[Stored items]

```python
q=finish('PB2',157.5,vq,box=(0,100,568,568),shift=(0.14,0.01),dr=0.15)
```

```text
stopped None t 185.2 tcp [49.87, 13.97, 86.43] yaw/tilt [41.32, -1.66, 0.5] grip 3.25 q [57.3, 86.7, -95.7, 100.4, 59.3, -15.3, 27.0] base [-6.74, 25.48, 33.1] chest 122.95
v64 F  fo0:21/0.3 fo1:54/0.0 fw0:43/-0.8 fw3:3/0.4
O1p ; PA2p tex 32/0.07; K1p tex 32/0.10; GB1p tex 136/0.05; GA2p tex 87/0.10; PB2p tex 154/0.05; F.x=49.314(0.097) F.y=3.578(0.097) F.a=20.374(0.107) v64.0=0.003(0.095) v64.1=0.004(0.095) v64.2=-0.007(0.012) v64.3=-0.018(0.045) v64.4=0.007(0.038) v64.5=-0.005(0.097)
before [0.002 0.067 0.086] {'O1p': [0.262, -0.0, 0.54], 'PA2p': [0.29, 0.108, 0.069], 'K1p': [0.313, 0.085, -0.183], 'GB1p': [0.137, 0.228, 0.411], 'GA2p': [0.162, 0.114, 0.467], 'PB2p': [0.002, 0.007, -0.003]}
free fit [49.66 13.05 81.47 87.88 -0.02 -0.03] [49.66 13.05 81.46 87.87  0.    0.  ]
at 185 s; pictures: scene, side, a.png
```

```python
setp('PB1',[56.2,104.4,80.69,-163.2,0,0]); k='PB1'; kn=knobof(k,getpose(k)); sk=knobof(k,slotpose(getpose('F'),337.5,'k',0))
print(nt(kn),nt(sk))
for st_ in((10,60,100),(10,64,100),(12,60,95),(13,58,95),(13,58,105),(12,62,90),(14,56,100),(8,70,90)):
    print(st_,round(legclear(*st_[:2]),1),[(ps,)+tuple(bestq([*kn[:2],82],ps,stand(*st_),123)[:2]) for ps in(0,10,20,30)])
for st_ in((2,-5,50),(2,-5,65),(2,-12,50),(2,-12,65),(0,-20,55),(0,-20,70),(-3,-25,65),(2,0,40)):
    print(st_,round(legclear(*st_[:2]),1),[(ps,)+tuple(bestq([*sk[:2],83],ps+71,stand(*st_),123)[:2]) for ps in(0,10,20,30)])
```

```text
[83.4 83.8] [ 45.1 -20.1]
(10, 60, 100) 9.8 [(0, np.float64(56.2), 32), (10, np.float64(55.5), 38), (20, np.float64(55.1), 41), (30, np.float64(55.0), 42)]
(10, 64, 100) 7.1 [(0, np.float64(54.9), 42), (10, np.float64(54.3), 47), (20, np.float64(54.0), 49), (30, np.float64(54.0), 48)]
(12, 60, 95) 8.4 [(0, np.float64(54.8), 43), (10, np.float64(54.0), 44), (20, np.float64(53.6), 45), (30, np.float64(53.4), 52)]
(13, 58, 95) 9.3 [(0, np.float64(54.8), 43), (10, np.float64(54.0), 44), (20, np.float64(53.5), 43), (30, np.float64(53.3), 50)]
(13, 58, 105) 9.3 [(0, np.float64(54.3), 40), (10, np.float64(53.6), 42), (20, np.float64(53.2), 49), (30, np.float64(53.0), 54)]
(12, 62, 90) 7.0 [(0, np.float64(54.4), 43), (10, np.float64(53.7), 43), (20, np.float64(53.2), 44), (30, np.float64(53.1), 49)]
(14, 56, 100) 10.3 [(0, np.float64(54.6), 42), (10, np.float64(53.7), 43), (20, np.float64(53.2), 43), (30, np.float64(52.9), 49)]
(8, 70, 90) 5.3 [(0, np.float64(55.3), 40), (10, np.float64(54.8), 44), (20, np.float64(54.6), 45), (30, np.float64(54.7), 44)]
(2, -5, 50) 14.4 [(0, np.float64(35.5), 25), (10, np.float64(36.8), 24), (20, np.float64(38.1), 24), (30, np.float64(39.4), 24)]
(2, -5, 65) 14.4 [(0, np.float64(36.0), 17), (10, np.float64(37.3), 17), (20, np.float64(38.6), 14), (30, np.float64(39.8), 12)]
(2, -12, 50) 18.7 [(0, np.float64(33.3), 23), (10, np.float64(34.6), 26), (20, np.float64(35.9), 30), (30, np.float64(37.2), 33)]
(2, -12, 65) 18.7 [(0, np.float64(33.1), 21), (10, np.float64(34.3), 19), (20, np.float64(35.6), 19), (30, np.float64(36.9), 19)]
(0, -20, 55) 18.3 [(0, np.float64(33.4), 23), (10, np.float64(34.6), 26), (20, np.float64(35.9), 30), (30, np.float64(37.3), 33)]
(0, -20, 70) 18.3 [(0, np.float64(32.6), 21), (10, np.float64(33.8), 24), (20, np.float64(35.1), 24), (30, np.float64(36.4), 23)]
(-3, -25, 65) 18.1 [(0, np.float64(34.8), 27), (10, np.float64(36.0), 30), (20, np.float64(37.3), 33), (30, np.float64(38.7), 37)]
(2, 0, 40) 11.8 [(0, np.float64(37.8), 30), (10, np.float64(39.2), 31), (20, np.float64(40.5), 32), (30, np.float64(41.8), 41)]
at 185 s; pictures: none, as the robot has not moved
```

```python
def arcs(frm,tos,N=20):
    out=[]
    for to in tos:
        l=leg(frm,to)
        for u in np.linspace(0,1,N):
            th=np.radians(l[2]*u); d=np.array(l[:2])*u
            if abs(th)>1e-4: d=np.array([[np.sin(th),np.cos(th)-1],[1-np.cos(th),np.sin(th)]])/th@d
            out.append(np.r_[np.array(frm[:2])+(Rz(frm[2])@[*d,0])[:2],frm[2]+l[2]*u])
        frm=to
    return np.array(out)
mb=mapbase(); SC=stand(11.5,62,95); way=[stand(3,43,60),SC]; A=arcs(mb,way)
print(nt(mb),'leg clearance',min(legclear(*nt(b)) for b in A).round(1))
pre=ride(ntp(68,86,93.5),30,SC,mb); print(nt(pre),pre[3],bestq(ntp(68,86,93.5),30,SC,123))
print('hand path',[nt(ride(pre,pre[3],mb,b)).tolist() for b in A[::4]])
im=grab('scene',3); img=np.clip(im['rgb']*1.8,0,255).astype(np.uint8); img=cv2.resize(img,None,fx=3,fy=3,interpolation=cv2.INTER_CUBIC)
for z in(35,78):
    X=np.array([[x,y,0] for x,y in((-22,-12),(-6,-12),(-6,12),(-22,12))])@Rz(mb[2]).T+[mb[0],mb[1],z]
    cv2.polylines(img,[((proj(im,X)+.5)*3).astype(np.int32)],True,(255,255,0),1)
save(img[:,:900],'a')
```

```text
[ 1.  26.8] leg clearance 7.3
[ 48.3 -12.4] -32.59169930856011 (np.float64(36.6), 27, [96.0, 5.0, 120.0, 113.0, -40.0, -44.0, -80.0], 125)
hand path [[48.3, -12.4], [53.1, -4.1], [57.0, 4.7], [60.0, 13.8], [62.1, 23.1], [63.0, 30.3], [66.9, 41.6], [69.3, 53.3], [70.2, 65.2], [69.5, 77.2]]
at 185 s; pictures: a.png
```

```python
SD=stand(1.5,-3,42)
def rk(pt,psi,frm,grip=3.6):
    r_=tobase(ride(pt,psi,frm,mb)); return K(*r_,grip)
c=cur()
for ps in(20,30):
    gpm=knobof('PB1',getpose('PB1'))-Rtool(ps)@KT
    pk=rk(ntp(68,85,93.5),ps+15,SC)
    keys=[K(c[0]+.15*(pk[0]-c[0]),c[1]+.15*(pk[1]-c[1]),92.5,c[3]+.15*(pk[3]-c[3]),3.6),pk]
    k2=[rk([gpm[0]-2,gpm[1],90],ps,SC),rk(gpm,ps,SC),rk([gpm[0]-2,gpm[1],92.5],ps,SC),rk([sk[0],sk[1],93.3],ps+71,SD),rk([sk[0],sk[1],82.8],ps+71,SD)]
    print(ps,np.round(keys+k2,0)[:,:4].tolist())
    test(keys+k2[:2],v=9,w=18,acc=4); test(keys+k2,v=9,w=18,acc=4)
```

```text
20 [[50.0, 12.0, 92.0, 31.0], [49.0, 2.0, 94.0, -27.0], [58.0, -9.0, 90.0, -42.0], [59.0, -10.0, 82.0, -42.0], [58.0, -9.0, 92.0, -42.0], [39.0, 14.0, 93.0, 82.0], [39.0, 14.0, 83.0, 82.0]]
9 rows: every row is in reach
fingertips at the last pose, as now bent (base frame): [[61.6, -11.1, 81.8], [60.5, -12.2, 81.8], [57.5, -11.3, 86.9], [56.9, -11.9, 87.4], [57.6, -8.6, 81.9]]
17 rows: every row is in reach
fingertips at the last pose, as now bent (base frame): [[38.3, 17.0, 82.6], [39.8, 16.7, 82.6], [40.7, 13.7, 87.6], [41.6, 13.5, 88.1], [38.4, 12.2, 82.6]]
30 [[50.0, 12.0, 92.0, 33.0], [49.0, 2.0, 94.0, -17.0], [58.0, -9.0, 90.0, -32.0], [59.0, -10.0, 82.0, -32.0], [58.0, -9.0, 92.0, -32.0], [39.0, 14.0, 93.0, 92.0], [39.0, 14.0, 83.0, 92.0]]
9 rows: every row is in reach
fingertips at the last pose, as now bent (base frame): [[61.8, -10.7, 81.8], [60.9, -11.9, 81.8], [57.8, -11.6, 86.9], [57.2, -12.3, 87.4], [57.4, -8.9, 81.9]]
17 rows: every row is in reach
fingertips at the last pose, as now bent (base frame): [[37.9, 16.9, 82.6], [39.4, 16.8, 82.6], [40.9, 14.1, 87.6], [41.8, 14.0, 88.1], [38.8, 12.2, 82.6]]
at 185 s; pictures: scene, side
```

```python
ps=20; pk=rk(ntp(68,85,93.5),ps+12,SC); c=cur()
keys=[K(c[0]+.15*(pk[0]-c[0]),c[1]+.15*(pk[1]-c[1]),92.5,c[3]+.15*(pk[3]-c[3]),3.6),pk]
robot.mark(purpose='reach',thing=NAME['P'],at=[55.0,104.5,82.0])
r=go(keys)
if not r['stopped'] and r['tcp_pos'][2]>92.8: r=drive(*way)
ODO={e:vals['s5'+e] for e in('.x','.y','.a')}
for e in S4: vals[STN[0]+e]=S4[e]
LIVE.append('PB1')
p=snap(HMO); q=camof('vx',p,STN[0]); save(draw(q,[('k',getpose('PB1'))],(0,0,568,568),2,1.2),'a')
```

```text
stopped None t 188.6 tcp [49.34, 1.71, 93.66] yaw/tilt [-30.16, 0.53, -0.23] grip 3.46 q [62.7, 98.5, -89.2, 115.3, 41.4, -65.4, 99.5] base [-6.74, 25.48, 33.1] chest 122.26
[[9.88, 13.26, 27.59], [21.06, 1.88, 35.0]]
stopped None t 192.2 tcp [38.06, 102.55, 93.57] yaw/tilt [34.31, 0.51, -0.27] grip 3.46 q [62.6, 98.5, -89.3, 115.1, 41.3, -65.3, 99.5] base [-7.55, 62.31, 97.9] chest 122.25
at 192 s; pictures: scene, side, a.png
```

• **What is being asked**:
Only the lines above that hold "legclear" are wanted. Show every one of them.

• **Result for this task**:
    print(st_,round(legclear(*st_[:2]),1),[(ps,)+tuple(bestq([*kn[:2],82],ps,stand(*st_),123)[:2]) for ps in(0,10,20,30)])
    print(st_,round(legclear(*st_[:2]),1),[(ps,)+tuple(bestq([*sk[:2],83],ps+71,stand(*st_),123)[:2]) for ps in(0,10,20,30)])
print(nt(mb),'leg clearance',min(legclear(*nt(b)) for b in A).round(1))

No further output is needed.